Izabela Trojanowska swoją przygodę z muzyką rozpoczęła jeszcze na początku lat 70., a szczyt jej popularności przypadł na dekadę później, gdy królowały jej przeboje, takie jak: "Wszystko, czego dziś chcę", "Tyle samo prawd ile kłamstw". W czasie kariery współpracowała z najwybitniejszymi twórcami, jednak mało kto wie, że jej kariera mogłaby się nie rozpędzić na dobre, gdyby nie Jan Paweł II czy kardynał Stefan Wyszyński.
Izabela Trojanowska w wieku 16 lat wystąpiła na Festiwalu Pieśni Sakralnej Sacrosong w Chorzowie. Właśnie tam otrzymała nagrodę im. Maksymiliana Kolbego i to z rąk jeszcze wtedy kardynała Karola Wojtyły. Miało to miejsce w 1971 roku, siedem lat przed tym, jak Wojtyła został papieżem.
Jako niespełna 16-letnia Izabela Schutz śpiewałam w kościele Świętego Ducha w Chorzowie. Dostałam tam pierwszą nagrodę za interpretację z rąk samego wówczas kardynała Wojtyły. Na sali był też kardynał Wyszyński - wspomina piosenkarka w rozmowie z "Faktem".

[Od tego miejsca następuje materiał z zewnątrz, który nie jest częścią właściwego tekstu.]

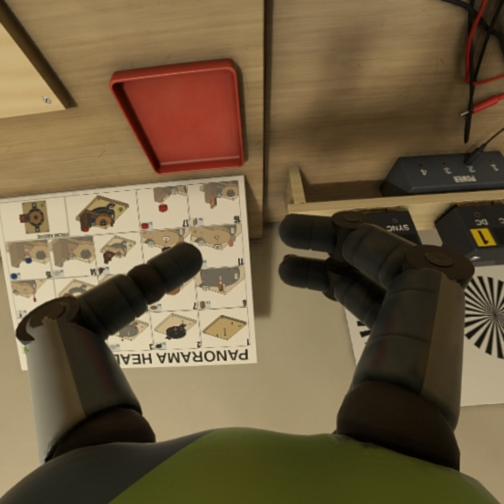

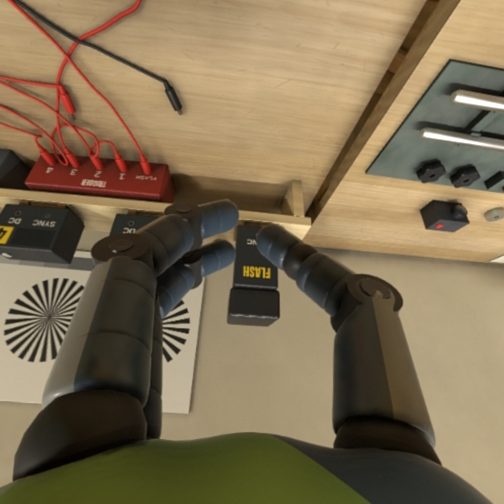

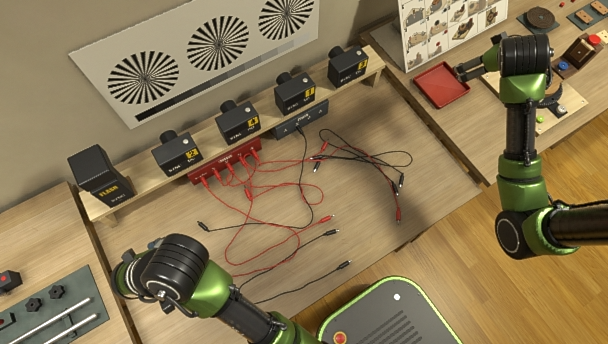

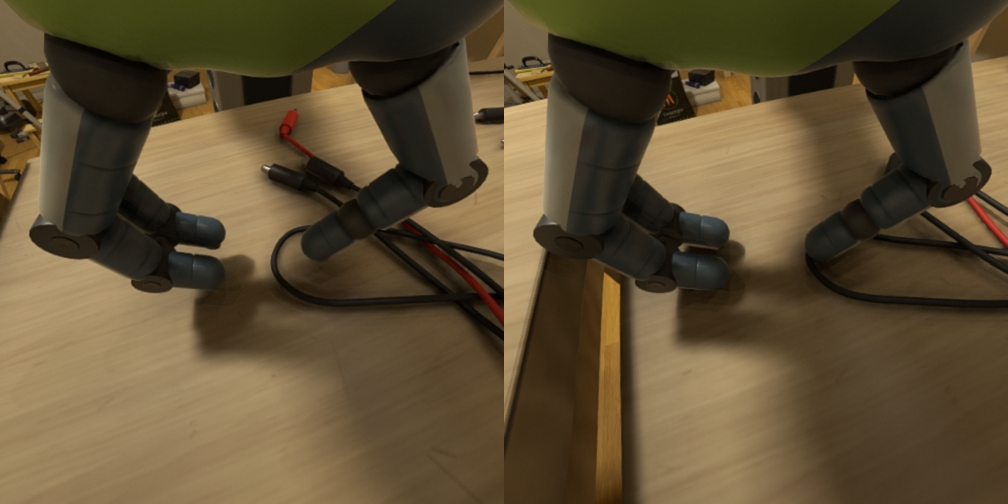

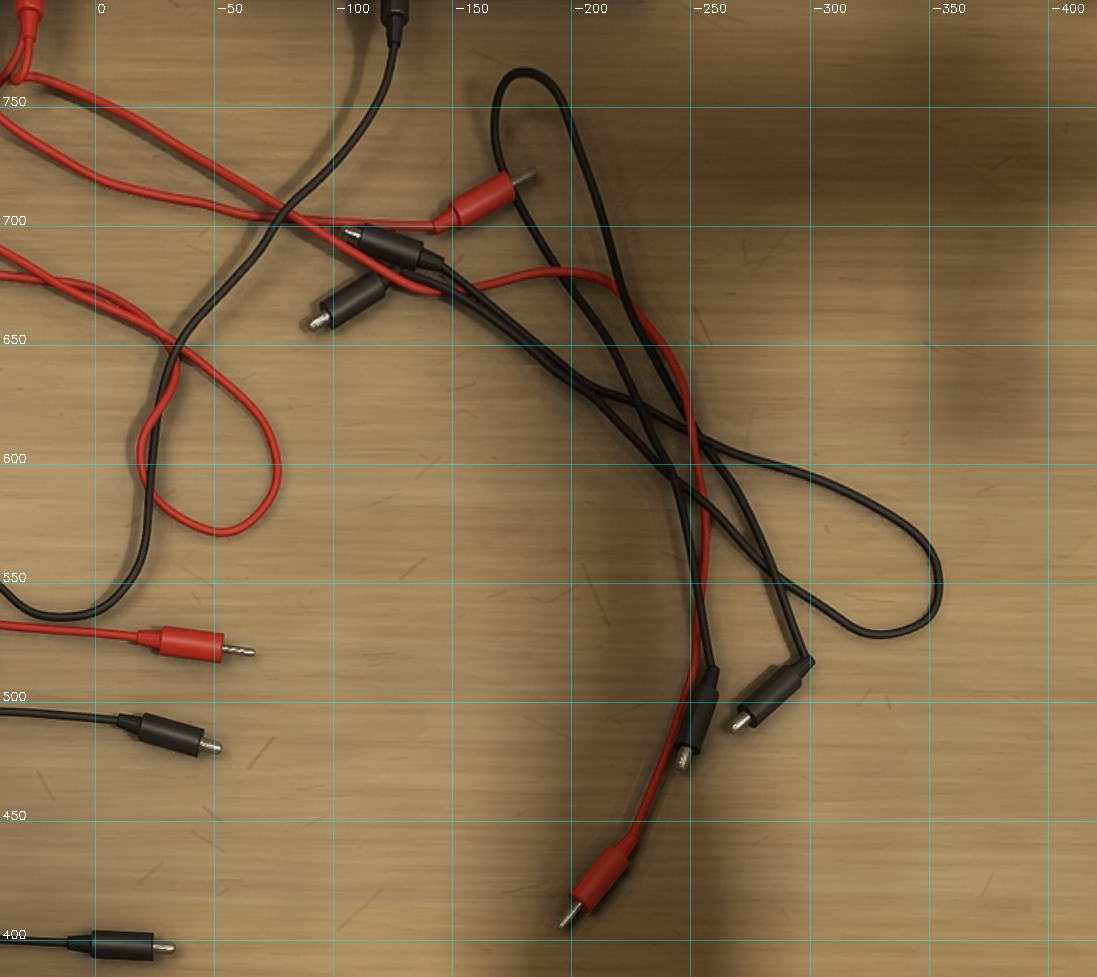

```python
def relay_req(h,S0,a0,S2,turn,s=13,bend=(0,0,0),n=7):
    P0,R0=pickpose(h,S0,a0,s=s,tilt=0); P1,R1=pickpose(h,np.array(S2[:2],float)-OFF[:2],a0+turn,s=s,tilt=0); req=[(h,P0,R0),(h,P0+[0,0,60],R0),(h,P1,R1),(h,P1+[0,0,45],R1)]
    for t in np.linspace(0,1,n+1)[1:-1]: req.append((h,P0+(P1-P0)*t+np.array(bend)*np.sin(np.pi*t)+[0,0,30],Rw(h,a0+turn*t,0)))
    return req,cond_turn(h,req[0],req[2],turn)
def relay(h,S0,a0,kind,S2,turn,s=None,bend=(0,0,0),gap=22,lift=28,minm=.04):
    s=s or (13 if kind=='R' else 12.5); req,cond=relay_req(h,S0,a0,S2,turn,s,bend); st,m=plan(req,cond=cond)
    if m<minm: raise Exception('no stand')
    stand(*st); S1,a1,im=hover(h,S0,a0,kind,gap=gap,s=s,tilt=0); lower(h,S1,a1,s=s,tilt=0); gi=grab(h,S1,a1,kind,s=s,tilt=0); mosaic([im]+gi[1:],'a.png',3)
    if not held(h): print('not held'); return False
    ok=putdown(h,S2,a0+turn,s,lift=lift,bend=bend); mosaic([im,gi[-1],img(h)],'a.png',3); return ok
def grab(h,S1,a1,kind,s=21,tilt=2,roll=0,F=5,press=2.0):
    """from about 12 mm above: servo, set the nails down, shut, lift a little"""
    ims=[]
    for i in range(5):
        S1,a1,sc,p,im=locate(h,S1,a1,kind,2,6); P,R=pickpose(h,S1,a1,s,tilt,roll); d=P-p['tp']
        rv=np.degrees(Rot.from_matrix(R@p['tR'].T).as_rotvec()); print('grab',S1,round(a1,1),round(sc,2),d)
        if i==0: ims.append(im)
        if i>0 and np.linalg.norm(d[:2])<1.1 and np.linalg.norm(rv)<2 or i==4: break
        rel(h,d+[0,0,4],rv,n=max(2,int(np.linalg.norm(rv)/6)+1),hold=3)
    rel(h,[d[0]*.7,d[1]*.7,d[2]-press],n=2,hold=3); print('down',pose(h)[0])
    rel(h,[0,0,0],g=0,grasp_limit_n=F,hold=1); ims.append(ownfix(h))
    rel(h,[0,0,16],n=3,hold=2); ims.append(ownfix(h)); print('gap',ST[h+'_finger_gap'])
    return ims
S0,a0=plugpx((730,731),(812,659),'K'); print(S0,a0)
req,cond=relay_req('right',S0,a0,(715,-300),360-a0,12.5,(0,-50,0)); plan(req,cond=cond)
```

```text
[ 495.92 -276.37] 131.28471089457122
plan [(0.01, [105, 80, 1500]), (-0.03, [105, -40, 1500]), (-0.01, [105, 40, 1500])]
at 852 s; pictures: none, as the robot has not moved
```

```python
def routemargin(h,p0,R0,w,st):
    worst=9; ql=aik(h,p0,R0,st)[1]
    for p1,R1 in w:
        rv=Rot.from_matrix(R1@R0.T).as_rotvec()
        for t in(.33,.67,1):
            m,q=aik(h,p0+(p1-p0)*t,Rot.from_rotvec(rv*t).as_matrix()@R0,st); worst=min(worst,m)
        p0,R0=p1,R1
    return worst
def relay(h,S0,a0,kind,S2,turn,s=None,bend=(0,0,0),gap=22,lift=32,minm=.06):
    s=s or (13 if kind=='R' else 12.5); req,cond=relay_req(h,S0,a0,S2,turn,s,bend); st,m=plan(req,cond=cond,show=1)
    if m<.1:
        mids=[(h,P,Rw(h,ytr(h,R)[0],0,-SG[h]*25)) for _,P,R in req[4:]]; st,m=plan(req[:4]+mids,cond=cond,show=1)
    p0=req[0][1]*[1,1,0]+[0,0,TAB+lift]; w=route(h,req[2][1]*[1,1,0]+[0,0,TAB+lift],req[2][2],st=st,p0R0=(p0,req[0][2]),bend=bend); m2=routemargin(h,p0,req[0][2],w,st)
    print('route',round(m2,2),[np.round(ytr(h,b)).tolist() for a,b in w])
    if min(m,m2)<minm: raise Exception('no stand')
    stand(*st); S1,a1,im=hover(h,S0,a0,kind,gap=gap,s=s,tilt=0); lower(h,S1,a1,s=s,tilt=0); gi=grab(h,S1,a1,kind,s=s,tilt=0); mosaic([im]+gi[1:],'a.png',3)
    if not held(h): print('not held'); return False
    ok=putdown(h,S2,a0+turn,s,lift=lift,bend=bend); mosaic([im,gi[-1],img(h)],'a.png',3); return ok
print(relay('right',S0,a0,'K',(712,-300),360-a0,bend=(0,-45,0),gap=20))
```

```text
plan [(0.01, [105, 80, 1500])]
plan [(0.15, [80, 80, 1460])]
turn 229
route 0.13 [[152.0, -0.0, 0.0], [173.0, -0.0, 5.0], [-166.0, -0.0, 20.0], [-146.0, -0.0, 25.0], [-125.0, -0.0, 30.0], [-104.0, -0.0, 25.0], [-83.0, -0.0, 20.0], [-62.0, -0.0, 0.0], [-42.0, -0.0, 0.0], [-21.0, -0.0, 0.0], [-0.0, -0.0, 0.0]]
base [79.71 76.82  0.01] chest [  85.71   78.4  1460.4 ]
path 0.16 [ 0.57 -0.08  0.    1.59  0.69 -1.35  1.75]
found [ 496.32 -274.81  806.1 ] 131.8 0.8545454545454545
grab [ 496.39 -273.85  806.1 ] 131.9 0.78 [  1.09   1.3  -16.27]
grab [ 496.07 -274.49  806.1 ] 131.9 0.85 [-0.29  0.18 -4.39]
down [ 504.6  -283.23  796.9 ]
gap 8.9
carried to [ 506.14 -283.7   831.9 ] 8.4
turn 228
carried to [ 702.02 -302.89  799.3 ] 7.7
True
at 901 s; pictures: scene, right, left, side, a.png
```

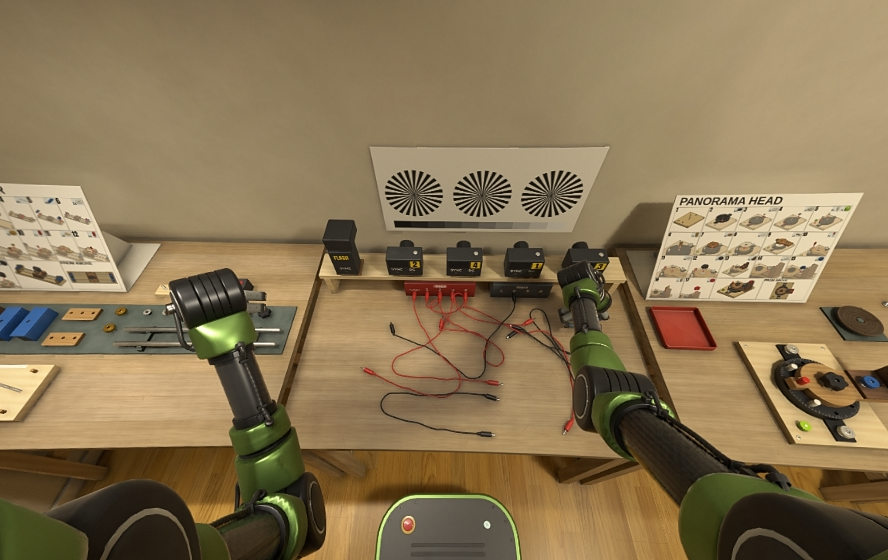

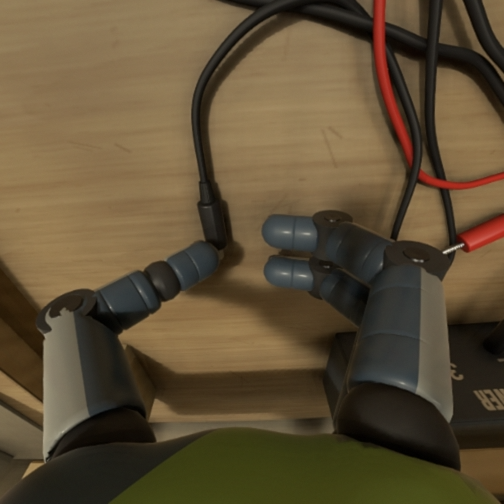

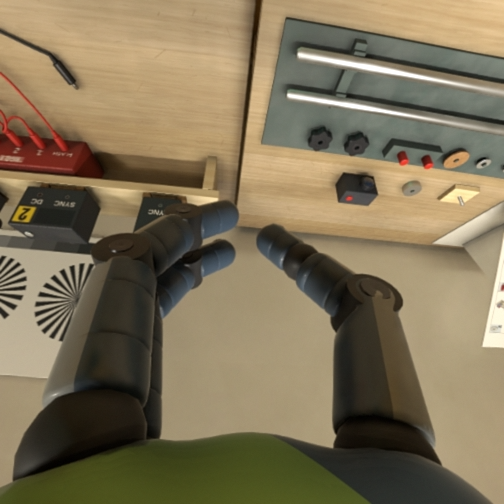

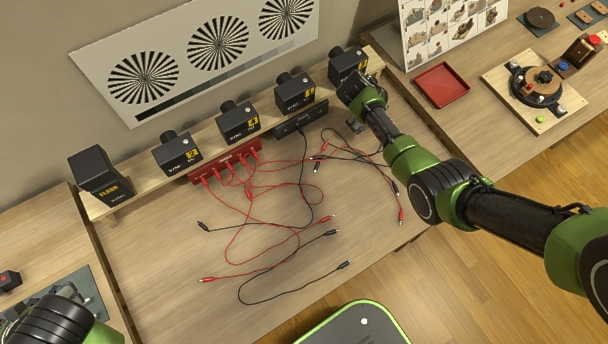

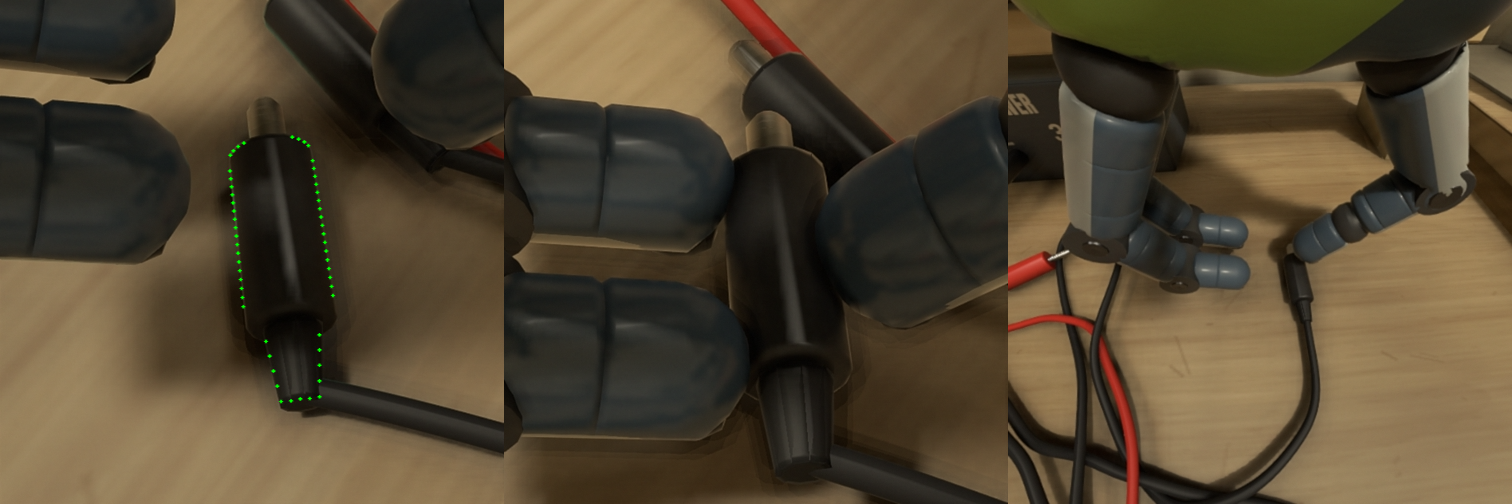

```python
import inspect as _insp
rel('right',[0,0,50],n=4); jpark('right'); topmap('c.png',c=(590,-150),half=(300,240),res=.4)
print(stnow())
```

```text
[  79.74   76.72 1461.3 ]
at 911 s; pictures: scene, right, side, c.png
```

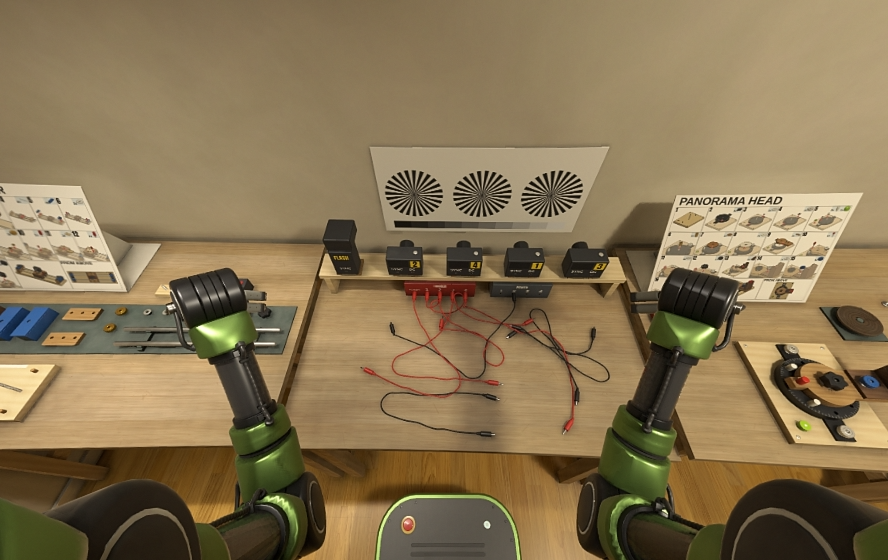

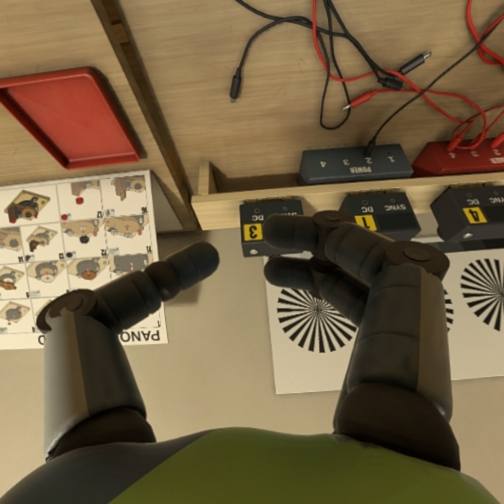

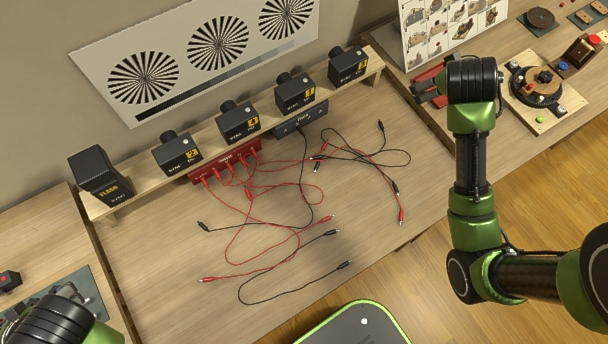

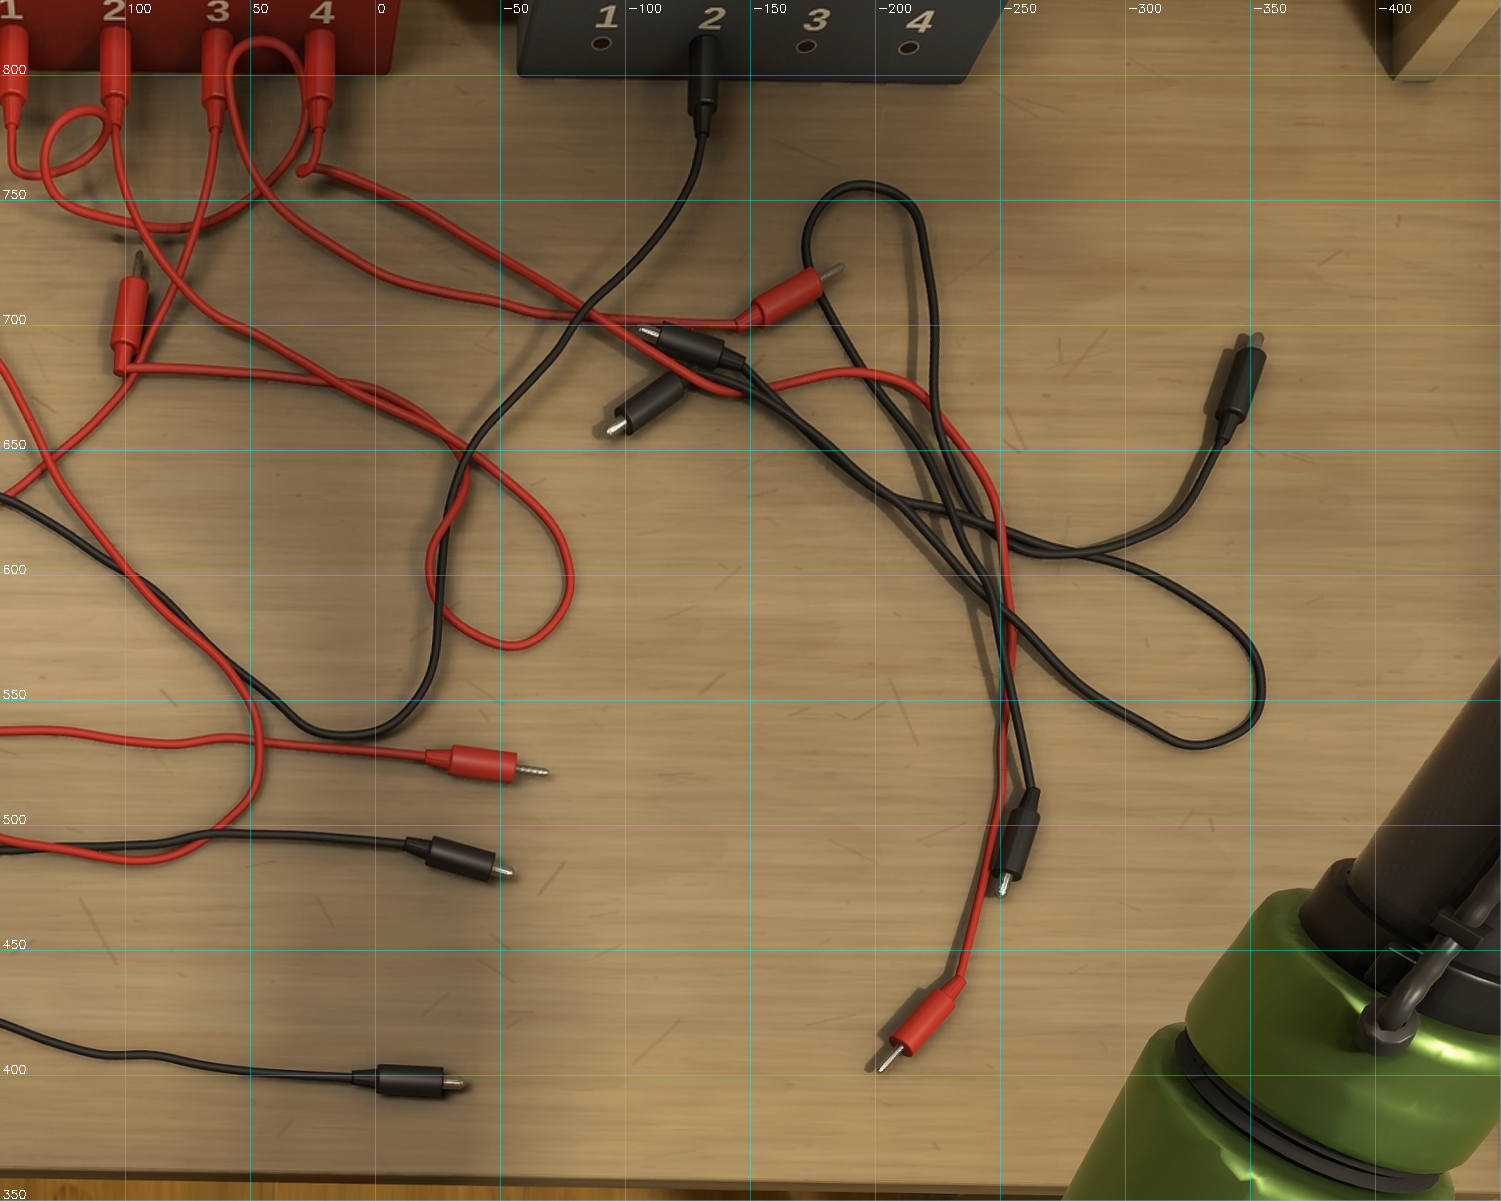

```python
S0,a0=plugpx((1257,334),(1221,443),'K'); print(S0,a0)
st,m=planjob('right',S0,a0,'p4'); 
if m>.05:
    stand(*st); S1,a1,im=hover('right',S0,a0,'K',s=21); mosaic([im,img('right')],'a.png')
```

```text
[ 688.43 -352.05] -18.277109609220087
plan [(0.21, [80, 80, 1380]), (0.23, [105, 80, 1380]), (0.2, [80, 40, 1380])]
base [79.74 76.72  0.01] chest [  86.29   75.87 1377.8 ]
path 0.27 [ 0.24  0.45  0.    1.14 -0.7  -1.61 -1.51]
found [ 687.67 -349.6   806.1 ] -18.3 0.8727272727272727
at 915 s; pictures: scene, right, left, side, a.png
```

Ojciec Izabeli Trojanowskiej nie był zadowolony z tego, że córka chce poświęcić się muzyce. Bał się, że ze śpiewania nie będzie w stanie zapewnić sobie dobrego życia. Co ciekawe, wtedy w jej obronie stanął kardynał Stefan Wyszyński.
(...) Uważał, że śpiewanie to nie jest zawód. Kiedy tata spotkał kardynała Wyszyńskiego, który był pod wrażeniem mojego talentu, zrodziła się u niego akceptacja dla mojego śpiewania. Dostałam glejt z niebios. Nie wiadomo, czy śpiewałabym, gdyby się to nie zdarzyło. Można więc powiedzieć, że w pewnym stopniu kardynał Wyszyński pomógł mi w karierze - dodała.
Wiedzieliście, że Izabela Trojanowska znała osobiście kardynała Stefana Wyszyńskiego?